By Richard Myers, Commercial Director at Transmit Startups

Need to raise money to fund your company? Then you need a business plan that grabs attention and wins over investors. 

Whether you’re approaching a bank, applying for funding through the likes of a Government Start Up Loan or trying to attract an investor, your business plan is the tool you’ll use to secure the money. 

As an entrepreneur of nearly 30 years and a director of a finance business, I’ve been on both sides of the investment proposal. Here I’ve distilled my top tips on how to convince other people that investing in your start-up is worth their while.

Don’t over-complicate things 

Creating a business plan should be a rewarding experience, not a daunting one. You’re not trying to write a bestselling novel! What you are doing is clarifying your business offering, demonstrating that you have considered what your business is, what it will achieve and, crucially, how it will get there.

You know how you’re told to tailor your CV to a prospective employer when applying for a job? The same applies to business plans. Sharing with a potential lender or investor? Make sure you know what they’re looking for, and that your plan focuses enough on those areas.

For example, if you’re approaching an investor who is particularly tech-savvy, then make sure you’ve included all the systems detail they’ll expect, whereas for a bank you’d want something more focused on pure numbers and managing risk.

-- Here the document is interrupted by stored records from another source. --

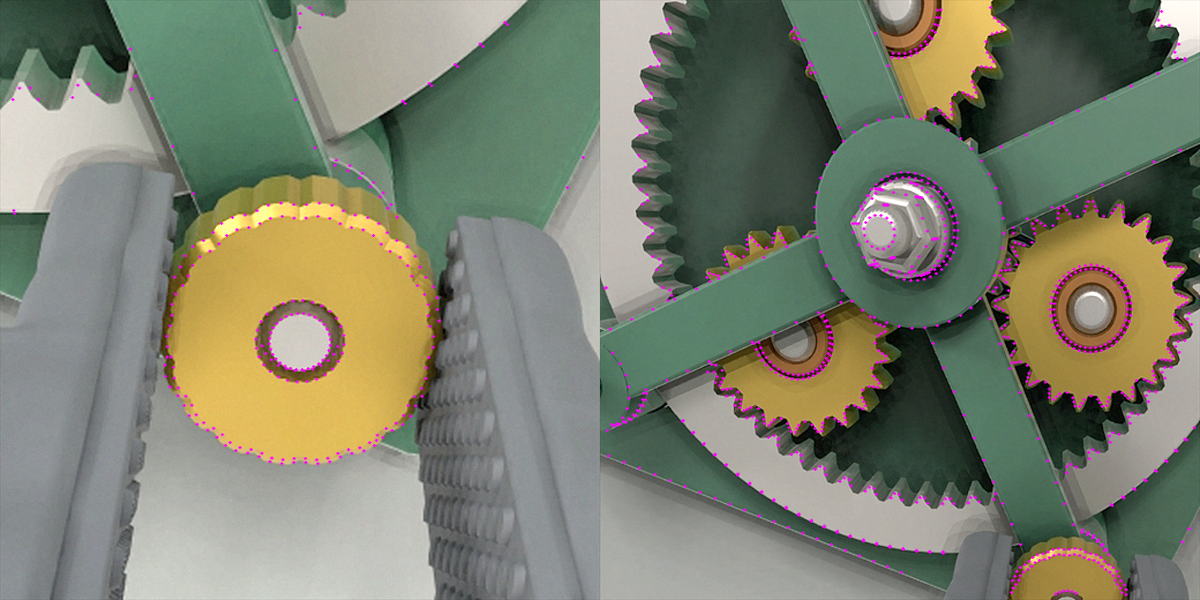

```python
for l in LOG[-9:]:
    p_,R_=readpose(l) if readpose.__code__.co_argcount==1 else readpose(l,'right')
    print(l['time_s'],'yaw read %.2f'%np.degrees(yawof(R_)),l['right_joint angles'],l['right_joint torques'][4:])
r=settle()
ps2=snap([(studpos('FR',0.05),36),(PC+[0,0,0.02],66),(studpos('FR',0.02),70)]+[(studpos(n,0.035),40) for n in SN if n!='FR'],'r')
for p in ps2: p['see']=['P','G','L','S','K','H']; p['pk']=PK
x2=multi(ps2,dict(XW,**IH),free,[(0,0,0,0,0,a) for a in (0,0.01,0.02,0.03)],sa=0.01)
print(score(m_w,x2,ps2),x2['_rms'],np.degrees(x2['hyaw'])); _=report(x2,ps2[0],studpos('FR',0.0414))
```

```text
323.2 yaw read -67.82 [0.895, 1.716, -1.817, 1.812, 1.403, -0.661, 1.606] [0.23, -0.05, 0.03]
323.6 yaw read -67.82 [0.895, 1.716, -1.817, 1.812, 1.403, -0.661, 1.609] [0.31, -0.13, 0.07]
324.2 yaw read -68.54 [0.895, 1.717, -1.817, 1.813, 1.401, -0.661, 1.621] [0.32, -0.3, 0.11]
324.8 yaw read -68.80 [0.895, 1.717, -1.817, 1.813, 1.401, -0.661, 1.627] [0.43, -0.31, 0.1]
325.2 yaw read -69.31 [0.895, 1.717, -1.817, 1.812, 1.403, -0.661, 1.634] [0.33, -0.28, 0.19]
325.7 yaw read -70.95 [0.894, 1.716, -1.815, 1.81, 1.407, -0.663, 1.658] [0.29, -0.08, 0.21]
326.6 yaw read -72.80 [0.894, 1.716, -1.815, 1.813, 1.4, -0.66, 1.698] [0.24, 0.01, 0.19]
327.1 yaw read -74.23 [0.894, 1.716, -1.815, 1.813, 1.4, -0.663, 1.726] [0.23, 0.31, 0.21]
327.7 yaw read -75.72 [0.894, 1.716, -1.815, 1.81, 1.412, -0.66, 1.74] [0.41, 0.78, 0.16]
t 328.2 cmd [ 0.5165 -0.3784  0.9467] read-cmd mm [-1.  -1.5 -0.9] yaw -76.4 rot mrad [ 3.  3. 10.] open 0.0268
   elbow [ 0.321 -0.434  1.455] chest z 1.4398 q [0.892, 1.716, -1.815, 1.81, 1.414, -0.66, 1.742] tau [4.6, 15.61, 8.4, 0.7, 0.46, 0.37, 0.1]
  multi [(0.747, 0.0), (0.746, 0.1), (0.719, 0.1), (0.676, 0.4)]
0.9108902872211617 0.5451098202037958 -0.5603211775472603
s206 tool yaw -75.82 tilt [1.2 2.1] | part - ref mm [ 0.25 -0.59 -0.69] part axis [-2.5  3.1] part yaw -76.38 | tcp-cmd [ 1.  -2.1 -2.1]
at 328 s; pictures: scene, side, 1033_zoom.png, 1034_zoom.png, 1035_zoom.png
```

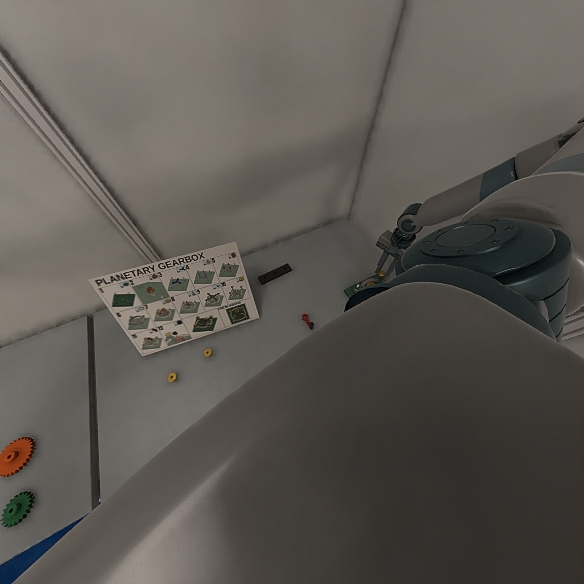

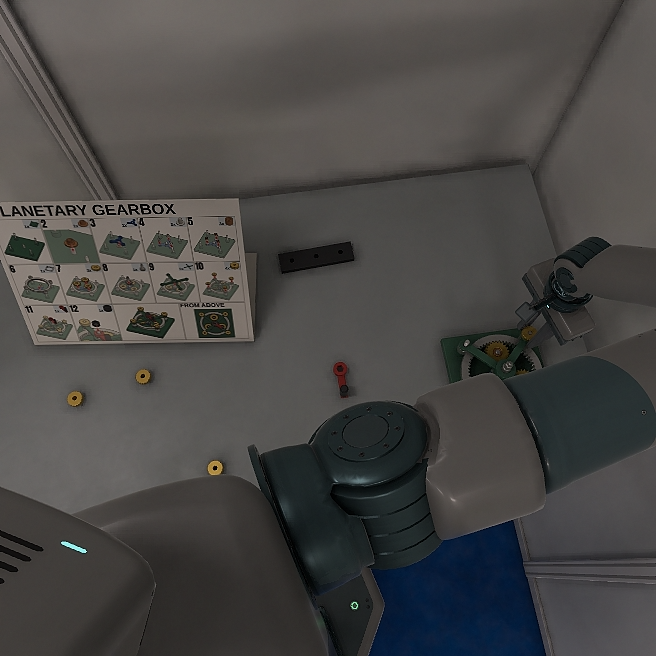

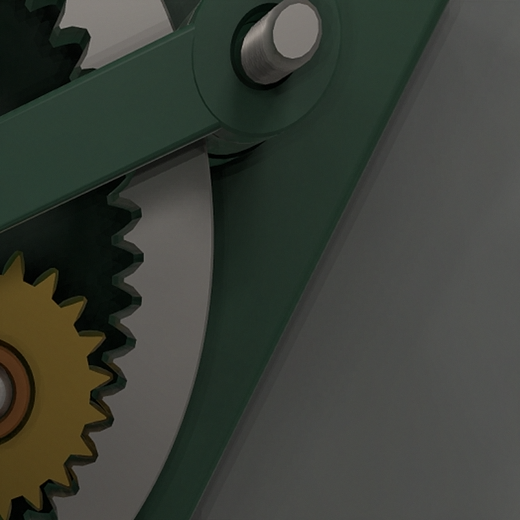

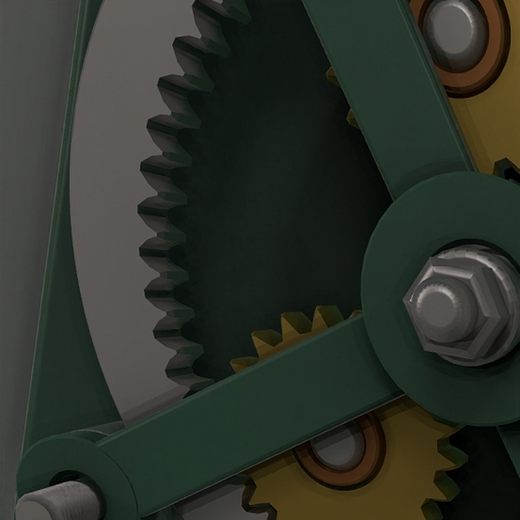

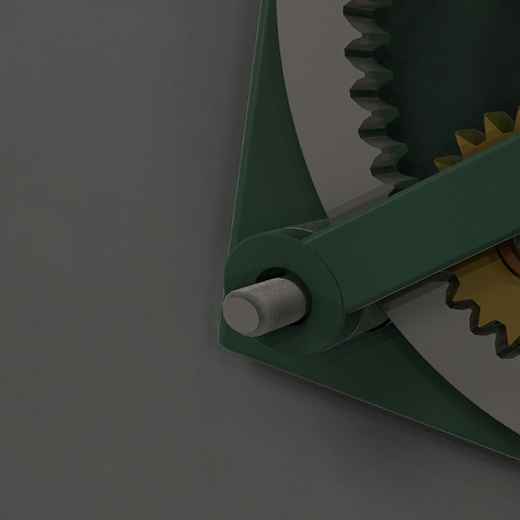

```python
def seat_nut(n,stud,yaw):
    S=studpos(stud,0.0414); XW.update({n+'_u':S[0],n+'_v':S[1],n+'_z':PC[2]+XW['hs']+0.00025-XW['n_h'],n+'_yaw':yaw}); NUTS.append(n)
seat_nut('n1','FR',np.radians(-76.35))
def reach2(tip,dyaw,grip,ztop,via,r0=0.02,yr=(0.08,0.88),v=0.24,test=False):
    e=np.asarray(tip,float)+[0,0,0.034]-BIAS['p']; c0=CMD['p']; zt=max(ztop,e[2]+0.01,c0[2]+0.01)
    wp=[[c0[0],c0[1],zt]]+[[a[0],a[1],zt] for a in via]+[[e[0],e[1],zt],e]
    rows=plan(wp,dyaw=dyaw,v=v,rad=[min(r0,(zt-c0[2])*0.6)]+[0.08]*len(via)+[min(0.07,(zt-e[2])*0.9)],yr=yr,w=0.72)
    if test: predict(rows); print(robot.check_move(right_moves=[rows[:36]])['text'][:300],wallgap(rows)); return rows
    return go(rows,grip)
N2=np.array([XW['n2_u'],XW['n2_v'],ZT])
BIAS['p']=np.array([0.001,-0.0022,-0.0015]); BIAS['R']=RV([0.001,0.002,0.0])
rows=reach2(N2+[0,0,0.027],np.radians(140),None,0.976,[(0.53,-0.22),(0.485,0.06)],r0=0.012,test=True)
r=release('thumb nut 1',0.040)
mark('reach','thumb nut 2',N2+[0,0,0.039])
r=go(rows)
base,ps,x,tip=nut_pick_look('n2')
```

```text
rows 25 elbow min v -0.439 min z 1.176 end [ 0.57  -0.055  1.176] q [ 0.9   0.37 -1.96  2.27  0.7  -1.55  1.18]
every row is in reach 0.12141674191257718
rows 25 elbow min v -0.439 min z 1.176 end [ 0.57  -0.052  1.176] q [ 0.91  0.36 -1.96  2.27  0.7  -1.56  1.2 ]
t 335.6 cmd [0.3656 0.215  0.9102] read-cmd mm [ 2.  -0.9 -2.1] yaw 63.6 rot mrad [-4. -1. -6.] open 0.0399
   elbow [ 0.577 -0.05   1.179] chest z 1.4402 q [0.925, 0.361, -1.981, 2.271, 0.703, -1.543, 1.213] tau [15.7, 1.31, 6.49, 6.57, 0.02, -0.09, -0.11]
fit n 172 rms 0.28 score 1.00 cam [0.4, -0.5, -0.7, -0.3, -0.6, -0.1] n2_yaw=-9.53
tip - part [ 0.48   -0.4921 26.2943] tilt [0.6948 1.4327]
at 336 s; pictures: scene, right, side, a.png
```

There are lots of guides and templates out there on what to include in your plan. Guides like ours here that walk you through exactly how to structure your document.

Get your executive summary spot-on

Because bankers and investors receive so many business plans, they frequently rely on the executive summary to get a flavour of your plan. It’s your first impression, so don’t waste it.

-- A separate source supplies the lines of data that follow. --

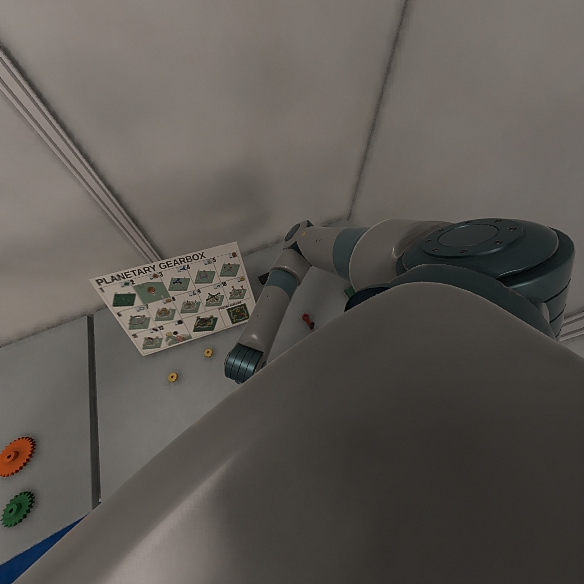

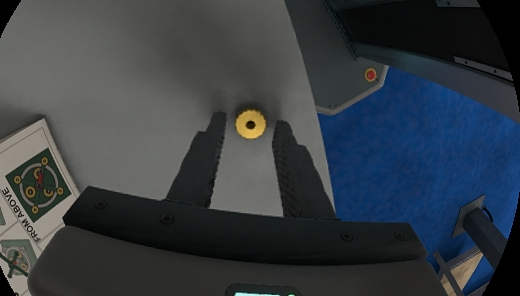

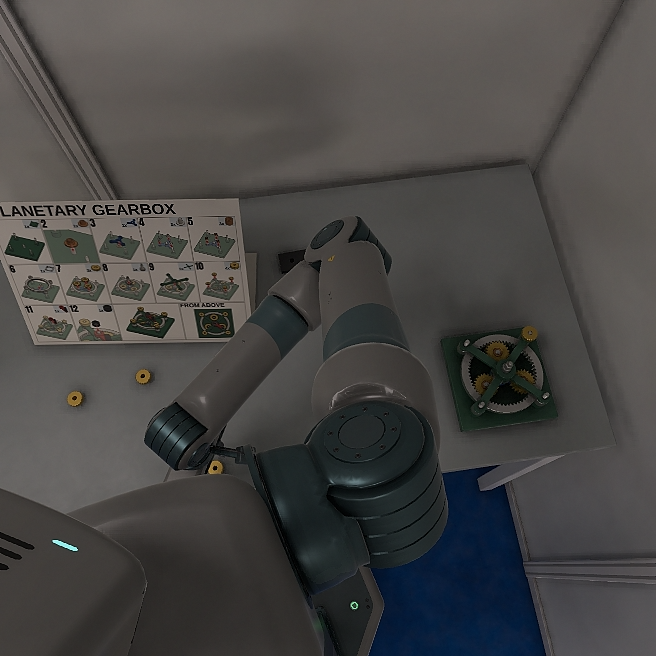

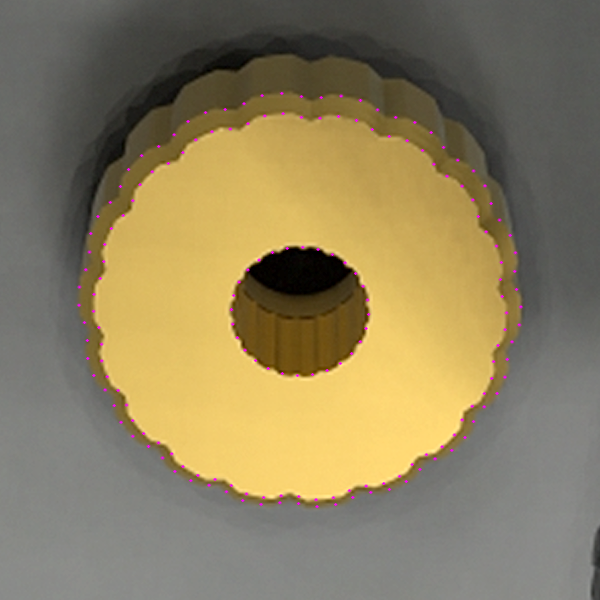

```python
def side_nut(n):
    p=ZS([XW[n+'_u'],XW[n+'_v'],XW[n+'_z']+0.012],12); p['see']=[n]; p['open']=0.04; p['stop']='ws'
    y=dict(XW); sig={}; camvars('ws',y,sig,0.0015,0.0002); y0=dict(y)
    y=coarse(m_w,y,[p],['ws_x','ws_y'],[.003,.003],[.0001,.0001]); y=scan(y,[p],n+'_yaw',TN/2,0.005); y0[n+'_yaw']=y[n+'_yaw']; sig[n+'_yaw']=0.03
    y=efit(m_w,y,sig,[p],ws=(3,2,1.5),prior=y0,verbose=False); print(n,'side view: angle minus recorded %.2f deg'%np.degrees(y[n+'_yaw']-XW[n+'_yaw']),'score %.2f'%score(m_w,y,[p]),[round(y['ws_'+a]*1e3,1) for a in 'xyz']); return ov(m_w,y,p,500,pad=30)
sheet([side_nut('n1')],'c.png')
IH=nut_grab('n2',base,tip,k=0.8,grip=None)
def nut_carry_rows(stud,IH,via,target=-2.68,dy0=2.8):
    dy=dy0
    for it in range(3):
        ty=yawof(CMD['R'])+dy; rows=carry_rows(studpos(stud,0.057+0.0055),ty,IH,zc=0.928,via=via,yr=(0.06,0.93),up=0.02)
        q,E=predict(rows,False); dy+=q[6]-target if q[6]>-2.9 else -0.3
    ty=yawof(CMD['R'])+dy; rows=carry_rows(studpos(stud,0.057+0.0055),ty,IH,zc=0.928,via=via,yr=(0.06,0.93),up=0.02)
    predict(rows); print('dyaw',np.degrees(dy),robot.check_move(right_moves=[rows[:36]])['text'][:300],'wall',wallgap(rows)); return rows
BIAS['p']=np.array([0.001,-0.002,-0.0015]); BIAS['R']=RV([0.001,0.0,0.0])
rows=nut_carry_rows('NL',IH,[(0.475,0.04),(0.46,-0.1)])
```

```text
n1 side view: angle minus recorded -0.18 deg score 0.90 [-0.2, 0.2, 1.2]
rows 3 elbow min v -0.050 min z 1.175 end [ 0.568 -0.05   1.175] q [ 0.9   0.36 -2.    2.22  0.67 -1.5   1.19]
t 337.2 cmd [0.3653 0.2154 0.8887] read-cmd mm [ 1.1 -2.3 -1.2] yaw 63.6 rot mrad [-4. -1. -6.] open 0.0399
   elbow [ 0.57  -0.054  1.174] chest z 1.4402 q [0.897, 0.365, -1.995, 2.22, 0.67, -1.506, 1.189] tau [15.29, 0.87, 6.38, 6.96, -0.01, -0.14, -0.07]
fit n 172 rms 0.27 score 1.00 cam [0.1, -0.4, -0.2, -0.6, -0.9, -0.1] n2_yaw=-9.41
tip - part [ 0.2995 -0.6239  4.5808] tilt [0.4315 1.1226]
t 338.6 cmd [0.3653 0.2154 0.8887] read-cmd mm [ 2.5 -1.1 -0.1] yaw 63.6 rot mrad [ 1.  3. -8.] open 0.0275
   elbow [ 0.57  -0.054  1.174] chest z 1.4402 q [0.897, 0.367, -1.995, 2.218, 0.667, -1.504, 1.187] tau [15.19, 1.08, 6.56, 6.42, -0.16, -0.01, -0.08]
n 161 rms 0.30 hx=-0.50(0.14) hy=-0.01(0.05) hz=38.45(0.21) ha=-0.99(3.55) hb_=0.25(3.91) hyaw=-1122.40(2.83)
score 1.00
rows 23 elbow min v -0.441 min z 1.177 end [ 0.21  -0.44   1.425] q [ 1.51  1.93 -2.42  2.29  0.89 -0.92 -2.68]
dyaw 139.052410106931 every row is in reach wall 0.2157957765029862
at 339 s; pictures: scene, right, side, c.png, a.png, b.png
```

Use this section to seize their interest and convince them this is an opportunity they can’t afford to miss. 

But avoid grandiose claims you can’t back up. Your plan should be anchored in fact and evidence. Yes, investors admire ambition but you’ll lose credibility if you can’t back up your claims. You’re the best candy-floss maker in Britain, so your candy-floss café is a guaranteed hit? Prove it. 

We’ve all seen entrepreneurs come unstuck on Dragons’ Den when they’ve been challenged to prove unrealistic claims. Investors need to see evidence if your claims are to be meaningful. They need to see you understand what is real and what is achievable because they’re investing in you as a person, as well as your business, so you need to earn their trust.

Don’t be afraid to have some fun 

There’s no reason why your brand’s personality shouldn’t jump right off the page, like it should in any other piece of communication. 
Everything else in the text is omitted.